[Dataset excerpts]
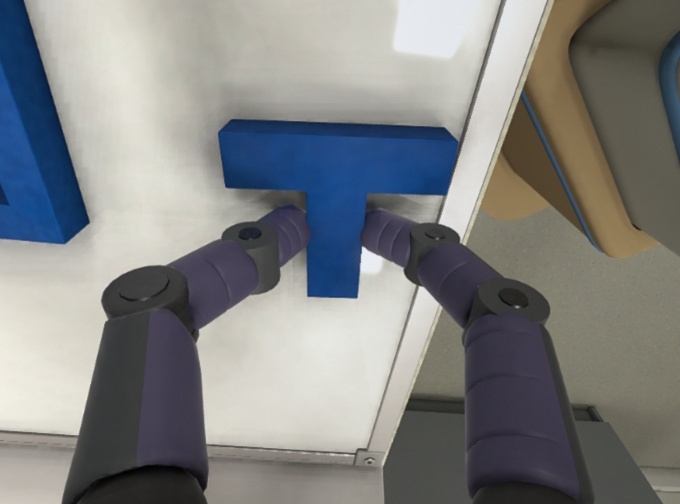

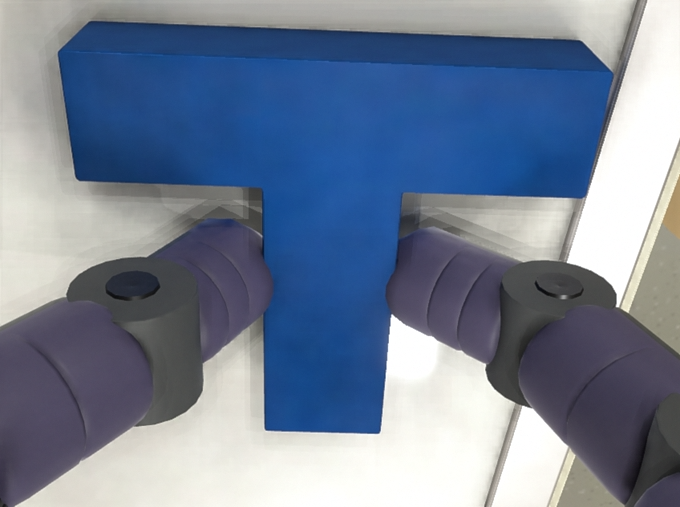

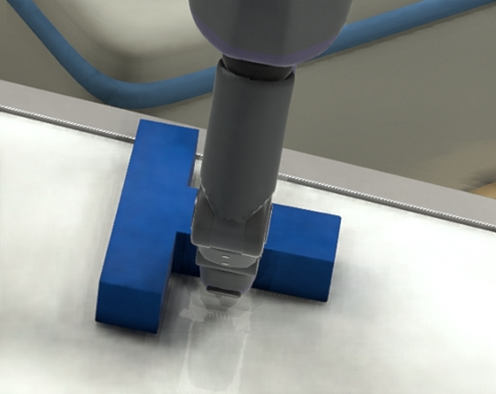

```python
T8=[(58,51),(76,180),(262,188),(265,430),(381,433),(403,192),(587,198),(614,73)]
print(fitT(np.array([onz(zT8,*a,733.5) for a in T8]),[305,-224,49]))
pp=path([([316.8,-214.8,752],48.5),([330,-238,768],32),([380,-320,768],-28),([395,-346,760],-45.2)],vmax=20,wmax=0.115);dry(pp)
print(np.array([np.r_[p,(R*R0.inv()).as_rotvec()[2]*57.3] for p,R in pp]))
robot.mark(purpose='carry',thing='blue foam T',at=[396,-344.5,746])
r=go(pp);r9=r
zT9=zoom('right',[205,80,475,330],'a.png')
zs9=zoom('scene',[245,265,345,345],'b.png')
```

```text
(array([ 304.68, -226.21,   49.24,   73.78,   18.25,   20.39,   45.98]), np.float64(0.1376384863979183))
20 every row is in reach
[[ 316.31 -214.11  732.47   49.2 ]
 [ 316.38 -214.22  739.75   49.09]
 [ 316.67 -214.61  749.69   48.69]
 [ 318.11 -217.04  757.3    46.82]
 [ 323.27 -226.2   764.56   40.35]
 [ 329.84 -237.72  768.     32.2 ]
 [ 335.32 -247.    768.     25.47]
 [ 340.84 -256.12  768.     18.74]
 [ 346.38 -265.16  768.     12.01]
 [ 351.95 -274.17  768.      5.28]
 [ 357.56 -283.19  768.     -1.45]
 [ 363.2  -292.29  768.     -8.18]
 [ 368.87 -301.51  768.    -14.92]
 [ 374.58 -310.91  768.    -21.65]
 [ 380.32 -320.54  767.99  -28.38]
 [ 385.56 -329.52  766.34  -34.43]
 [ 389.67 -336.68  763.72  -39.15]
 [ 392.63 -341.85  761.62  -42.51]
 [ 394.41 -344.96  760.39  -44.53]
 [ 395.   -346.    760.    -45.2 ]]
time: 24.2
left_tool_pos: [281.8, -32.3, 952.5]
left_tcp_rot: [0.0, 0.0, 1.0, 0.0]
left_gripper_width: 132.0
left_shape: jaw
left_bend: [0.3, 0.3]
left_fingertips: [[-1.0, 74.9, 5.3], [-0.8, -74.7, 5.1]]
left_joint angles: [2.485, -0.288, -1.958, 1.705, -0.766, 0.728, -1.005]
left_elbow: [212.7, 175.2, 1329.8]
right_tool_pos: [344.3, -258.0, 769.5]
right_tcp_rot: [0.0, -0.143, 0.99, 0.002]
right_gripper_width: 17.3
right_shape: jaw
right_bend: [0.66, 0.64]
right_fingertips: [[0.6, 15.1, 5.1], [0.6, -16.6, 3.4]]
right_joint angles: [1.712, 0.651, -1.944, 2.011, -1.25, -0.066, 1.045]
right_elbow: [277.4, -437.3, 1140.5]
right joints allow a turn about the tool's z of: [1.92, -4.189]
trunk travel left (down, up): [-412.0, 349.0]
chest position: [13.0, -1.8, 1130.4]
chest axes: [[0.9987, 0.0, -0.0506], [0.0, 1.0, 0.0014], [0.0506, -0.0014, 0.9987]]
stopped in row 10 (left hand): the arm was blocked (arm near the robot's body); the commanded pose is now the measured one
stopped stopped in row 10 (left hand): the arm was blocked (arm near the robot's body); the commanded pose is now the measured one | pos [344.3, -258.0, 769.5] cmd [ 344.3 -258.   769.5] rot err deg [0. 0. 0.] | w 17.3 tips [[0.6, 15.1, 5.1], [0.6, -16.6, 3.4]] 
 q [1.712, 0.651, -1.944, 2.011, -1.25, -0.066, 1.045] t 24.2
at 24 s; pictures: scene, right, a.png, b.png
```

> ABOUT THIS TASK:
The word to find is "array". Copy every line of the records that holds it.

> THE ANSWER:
print(fitT(np.array([onz(zT8,*a,733.5) for a in T8]),[305,-224,49]))
print(np.array([np.r_[p,(R*R0.inv()).as_rotvec()[2]*57.3] for p,R in pp]))
(array([ 304.68, -226.21,   49.24,   73.78,   18.25,   20.39,   45.98]), np.float64(0.1376384863979183))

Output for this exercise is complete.